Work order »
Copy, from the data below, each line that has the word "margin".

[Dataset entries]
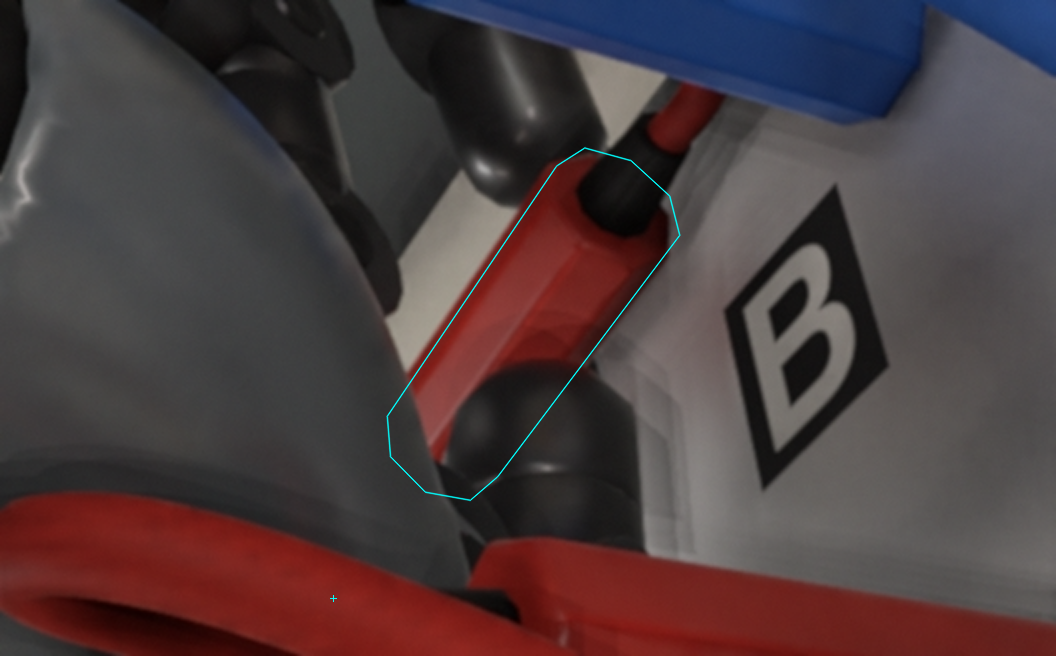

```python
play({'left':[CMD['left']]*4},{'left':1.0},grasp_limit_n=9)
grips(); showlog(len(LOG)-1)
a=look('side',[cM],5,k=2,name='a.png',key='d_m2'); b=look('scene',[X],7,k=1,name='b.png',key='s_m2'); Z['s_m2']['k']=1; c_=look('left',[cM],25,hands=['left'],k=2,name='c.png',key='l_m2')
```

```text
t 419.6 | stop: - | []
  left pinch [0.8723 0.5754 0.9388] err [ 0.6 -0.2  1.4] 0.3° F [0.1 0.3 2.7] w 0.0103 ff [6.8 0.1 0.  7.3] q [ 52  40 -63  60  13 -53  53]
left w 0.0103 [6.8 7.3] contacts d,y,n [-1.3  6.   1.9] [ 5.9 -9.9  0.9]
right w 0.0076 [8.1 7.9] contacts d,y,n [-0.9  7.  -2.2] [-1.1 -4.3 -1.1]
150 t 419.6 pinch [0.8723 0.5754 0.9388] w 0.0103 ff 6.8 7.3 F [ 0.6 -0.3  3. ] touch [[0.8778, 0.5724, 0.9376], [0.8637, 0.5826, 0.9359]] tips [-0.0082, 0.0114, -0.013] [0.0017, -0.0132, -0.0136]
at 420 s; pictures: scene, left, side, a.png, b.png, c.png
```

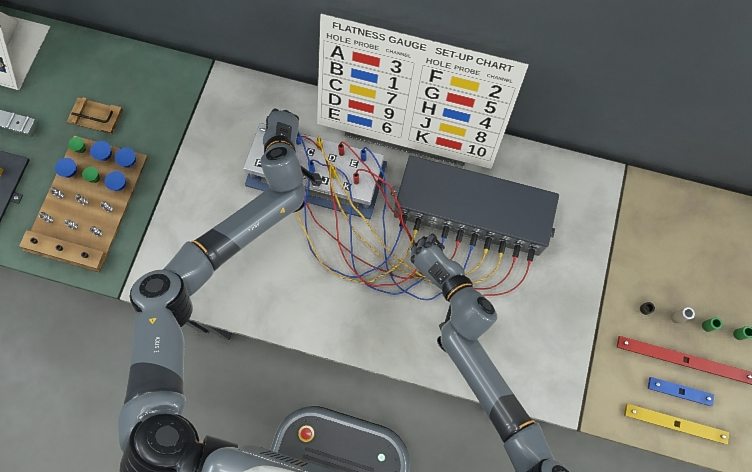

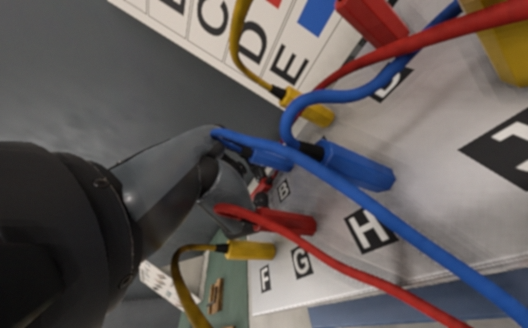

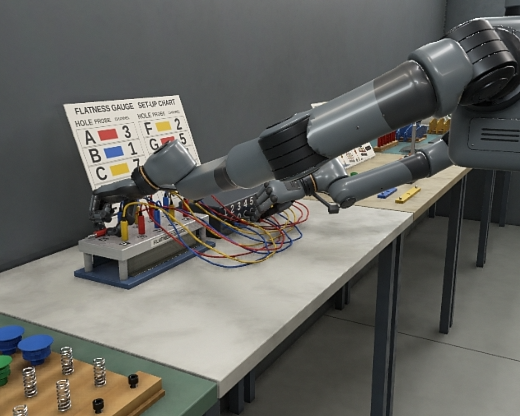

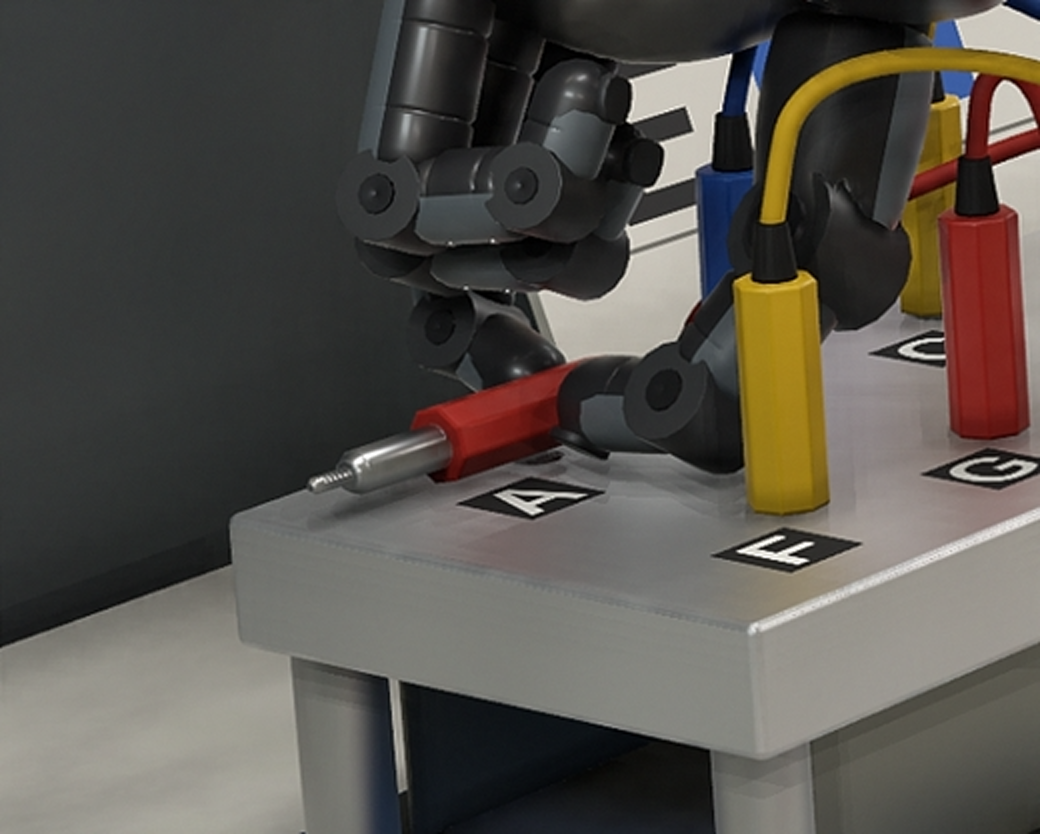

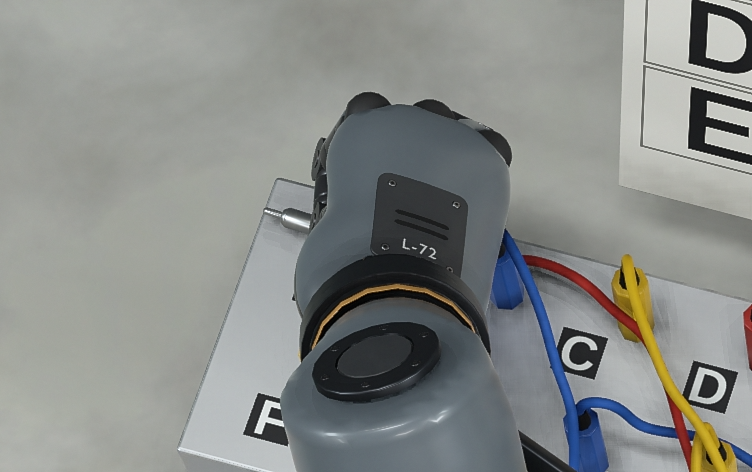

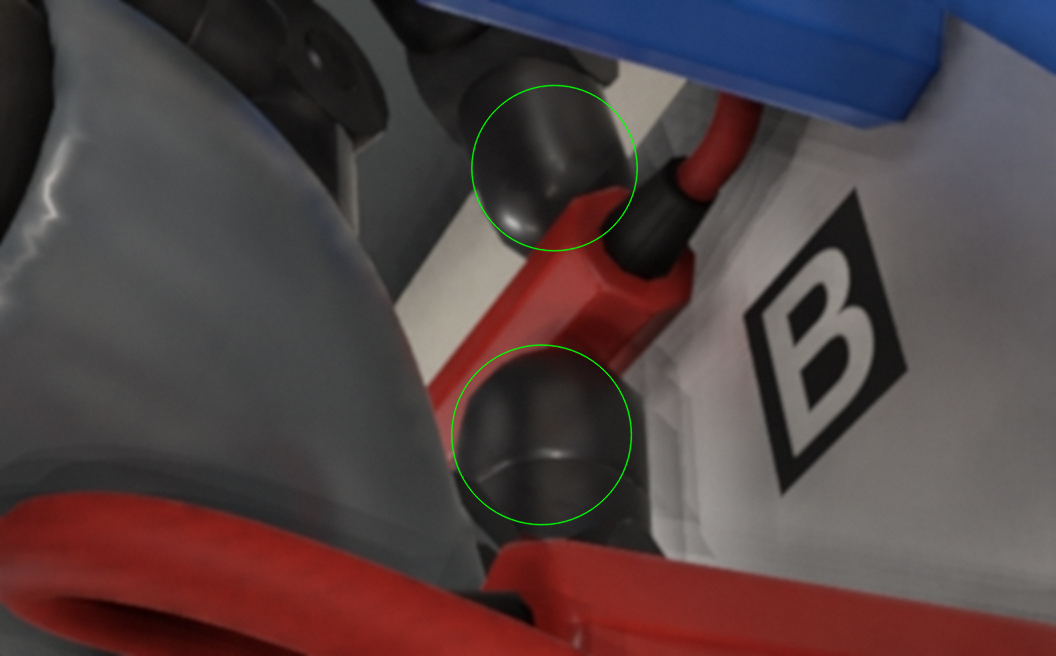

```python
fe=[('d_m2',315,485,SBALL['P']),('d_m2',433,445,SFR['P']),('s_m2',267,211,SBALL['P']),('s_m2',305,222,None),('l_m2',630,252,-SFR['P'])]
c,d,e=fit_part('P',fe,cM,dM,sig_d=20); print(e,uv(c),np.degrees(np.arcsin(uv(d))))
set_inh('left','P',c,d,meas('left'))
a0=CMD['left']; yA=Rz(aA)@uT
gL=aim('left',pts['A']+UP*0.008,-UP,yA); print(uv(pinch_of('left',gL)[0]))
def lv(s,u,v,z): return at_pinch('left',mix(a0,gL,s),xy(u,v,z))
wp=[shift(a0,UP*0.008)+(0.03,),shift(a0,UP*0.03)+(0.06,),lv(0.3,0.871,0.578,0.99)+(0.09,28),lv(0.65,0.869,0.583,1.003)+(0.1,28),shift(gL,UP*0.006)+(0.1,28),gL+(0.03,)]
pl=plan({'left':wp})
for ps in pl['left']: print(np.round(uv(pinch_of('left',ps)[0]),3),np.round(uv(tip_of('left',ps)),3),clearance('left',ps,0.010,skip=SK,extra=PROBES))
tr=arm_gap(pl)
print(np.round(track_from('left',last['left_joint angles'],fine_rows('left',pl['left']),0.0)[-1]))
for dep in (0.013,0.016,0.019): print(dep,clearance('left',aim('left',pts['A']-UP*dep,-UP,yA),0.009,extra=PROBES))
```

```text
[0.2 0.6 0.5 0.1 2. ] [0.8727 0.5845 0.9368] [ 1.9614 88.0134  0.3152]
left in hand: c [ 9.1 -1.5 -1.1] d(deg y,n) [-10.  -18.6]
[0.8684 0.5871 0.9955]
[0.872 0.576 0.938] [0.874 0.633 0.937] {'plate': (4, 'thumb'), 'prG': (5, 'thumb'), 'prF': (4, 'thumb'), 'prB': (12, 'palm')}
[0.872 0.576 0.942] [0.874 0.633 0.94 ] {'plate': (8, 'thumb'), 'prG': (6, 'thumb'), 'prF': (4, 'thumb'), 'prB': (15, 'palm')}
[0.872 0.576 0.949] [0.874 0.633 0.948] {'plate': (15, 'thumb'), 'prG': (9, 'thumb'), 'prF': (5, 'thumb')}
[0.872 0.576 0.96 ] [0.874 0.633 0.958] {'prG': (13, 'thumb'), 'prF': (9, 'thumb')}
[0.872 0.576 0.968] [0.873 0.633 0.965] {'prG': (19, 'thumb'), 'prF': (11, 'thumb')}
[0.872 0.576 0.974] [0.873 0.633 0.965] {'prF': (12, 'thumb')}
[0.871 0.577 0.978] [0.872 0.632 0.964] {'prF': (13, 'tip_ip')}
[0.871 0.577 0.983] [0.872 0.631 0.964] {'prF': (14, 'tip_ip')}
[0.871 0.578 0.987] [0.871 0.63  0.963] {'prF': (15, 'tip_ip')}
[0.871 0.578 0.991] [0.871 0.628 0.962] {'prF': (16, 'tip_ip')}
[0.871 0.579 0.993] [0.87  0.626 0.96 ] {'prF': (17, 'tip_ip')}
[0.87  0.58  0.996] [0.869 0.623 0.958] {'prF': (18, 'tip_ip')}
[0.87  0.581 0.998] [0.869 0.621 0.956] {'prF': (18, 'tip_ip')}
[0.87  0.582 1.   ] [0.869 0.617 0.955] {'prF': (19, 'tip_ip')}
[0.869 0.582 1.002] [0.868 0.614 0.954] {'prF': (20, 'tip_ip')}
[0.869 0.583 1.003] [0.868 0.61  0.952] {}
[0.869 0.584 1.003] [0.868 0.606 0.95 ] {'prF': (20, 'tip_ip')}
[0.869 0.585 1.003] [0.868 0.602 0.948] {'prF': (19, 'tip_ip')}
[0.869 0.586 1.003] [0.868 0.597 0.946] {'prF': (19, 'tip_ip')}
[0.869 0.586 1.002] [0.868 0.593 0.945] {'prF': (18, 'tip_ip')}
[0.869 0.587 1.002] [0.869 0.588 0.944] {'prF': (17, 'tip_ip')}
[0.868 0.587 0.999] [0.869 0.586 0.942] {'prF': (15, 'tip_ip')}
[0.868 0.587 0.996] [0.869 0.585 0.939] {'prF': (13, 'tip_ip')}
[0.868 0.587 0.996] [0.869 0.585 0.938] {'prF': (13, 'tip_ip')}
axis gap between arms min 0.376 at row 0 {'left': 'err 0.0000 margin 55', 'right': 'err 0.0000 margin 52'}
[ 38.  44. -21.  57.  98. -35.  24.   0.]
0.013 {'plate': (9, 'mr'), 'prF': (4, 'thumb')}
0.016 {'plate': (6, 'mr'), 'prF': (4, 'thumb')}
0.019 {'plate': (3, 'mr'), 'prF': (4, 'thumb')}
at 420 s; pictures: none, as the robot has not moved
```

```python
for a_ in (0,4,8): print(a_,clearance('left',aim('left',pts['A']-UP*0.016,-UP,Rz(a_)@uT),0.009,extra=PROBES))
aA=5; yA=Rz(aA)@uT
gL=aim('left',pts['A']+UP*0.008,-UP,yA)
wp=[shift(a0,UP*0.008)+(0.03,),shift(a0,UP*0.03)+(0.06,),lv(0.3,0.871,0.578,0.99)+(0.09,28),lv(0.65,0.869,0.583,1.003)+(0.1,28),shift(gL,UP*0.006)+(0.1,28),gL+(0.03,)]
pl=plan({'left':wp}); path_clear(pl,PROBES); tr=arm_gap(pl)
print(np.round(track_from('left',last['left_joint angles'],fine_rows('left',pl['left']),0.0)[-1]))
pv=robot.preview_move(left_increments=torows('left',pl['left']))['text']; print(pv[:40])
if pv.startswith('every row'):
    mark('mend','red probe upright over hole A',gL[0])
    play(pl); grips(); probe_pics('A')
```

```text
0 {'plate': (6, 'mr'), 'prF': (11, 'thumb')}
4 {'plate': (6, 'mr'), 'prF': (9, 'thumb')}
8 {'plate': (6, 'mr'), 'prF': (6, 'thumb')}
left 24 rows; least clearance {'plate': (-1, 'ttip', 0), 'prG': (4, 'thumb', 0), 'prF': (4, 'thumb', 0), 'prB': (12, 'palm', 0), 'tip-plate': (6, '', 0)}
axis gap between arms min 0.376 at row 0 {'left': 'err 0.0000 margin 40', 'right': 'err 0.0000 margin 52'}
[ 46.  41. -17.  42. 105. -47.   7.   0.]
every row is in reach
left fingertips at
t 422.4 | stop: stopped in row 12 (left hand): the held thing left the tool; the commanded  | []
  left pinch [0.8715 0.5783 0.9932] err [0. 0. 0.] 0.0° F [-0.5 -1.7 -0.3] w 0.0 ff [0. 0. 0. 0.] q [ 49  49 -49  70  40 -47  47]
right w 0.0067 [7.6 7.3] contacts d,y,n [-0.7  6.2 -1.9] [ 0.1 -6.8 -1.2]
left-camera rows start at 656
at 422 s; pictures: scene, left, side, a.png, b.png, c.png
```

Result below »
axis gap between arms min 0.376 at row 0 {'left': 'err 0.0000 margin 55', 'right': 'err 0.0000 margin 52'}
axis gap between arms min 0.376 at row 0 {'left': 'err 0.0000 margin 40', 'right': 'err 0.0000 margin 52'}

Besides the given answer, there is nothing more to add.